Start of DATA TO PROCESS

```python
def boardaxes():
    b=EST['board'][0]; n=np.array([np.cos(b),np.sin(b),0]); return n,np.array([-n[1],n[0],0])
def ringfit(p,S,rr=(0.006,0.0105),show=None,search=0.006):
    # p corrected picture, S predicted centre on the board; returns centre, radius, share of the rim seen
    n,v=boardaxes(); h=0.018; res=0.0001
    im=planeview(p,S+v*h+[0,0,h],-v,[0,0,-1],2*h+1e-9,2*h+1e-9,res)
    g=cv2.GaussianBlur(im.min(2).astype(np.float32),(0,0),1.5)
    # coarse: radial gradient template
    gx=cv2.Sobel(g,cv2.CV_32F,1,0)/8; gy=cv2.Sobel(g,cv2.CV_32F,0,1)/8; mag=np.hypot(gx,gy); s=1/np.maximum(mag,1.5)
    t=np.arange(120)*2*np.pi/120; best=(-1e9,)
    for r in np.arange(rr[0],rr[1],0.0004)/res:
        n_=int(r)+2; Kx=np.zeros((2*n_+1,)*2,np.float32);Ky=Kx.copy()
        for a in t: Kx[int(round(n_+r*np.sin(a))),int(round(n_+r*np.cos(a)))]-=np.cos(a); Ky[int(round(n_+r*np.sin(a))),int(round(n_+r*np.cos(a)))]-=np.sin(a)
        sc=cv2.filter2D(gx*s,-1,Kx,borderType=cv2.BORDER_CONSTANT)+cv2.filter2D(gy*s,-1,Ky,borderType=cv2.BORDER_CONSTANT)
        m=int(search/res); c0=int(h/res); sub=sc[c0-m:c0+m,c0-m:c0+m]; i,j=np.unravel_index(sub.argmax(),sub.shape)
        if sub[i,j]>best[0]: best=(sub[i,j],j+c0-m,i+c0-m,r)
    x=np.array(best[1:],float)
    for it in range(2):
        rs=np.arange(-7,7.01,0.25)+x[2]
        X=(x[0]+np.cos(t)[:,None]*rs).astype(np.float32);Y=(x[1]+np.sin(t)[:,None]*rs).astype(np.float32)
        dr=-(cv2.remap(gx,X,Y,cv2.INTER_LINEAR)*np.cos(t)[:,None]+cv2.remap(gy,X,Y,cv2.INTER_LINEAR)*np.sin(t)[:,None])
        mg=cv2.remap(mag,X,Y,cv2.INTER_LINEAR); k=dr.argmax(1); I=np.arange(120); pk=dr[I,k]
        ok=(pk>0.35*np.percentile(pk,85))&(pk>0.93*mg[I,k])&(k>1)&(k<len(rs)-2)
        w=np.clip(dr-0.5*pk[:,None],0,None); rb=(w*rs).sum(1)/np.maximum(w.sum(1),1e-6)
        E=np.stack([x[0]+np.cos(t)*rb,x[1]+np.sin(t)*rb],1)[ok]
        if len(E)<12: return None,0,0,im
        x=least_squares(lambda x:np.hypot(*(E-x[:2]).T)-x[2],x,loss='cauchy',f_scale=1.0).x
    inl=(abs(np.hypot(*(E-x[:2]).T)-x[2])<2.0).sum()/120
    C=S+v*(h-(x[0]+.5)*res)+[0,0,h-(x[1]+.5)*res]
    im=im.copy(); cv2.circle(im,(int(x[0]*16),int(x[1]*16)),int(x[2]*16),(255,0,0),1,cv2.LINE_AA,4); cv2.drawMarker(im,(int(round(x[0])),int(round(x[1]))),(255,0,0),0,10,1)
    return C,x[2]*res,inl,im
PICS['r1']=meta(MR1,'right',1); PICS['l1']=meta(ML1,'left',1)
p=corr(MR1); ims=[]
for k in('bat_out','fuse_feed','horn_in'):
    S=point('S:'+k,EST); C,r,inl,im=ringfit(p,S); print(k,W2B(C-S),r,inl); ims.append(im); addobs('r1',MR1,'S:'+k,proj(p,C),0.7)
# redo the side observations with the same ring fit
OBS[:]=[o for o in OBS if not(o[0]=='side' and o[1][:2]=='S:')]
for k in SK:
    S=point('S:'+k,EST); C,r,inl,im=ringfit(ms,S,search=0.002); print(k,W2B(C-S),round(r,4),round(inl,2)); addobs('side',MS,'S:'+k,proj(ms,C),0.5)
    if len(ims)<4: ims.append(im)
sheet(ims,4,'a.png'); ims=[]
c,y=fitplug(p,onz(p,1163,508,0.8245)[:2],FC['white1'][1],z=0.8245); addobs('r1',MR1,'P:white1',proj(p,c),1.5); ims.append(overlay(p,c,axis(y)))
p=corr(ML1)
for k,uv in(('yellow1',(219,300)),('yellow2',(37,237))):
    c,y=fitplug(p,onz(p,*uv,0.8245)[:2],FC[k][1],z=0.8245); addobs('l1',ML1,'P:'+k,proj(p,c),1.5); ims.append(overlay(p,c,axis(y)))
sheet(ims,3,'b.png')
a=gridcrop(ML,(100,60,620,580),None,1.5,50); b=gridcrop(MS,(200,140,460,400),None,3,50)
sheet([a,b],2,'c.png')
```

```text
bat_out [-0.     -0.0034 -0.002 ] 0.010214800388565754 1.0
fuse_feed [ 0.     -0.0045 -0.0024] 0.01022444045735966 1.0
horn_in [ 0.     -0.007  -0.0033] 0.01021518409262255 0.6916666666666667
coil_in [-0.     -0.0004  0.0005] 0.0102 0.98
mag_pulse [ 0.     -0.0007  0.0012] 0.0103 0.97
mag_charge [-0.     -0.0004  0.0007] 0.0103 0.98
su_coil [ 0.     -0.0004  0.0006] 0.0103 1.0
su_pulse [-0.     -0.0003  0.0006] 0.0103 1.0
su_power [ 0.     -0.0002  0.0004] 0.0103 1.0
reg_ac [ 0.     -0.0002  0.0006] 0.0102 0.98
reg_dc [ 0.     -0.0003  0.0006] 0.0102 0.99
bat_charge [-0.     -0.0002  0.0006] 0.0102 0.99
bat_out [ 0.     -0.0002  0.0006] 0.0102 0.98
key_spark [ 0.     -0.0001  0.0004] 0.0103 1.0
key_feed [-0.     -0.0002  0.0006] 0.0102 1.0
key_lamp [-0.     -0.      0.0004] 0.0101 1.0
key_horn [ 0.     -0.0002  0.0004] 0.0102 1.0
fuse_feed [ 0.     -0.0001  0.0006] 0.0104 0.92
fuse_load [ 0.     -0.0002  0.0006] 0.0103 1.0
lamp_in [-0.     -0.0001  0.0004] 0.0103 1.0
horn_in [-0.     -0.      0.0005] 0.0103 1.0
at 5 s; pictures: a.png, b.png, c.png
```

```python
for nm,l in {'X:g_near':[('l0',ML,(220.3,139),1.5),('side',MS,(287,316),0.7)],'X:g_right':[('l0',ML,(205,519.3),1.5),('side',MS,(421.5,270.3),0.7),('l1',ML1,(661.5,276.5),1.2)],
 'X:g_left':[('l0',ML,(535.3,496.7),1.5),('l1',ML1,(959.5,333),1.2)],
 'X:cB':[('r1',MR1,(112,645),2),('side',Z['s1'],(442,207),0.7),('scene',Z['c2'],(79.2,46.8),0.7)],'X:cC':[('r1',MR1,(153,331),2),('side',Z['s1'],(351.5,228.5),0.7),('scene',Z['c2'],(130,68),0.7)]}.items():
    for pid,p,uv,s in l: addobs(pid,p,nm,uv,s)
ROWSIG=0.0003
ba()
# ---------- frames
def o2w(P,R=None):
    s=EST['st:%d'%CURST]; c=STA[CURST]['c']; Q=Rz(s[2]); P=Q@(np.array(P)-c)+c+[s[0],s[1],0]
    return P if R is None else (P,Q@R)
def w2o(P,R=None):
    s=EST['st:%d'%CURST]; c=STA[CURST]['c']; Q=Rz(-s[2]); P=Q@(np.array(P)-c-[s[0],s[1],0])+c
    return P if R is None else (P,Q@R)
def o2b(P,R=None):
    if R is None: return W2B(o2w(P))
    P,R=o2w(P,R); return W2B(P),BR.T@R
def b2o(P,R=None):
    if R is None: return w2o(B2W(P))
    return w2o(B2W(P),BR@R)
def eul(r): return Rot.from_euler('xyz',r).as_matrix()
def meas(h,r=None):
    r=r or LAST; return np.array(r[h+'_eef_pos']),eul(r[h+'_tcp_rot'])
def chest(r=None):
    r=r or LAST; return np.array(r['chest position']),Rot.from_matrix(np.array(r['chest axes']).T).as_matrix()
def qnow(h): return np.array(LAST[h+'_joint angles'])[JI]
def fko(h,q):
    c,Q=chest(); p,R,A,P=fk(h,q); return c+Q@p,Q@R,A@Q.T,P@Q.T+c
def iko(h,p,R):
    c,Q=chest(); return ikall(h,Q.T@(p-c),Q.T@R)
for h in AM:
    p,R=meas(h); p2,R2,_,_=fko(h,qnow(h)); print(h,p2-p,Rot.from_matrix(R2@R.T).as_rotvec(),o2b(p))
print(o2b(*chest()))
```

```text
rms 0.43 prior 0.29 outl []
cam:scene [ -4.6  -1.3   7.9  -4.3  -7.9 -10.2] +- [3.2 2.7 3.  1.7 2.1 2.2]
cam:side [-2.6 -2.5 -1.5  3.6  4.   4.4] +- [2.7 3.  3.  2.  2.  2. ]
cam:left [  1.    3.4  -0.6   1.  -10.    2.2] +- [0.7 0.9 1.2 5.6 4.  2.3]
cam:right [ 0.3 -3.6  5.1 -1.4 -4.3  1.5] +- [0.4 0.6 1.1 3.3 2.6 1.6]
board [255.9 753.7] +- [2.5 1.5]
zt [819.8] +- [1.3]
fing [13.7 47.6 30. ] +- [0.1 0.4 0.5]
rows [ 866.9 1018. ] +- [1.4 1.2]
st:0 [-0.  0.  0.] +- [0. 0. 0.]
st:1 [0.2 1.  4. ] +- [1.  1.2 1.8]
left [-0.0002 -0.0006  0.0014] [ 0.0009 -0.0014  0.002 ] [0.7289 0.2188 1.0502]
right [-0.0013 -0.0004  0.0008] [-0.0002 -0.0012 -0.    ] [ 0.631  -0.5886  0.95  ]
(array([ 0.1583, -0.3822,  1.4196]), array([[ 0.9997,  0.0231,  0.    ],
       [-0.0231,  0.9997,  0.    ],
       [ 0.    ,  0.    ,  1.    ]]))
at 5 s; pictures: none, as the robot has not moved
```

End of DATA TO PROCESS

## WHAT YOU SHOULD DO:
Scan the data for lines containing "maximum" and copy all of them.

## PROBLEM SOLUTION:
    gx=cv2.Sobel(g,cv2.CV_32F,1,0)/8; gy=cv2.Sobel(g,cv2.CV_32F,0,1)/8; mag=np.hypot(gx,gy); s=1/np.maximum(mag,1.5)
        w=np.clip(dr-0.5*pk[:,None],0,None); rb=(w*rs).sum(1)/np.maximum(w.sum(1),1e-6)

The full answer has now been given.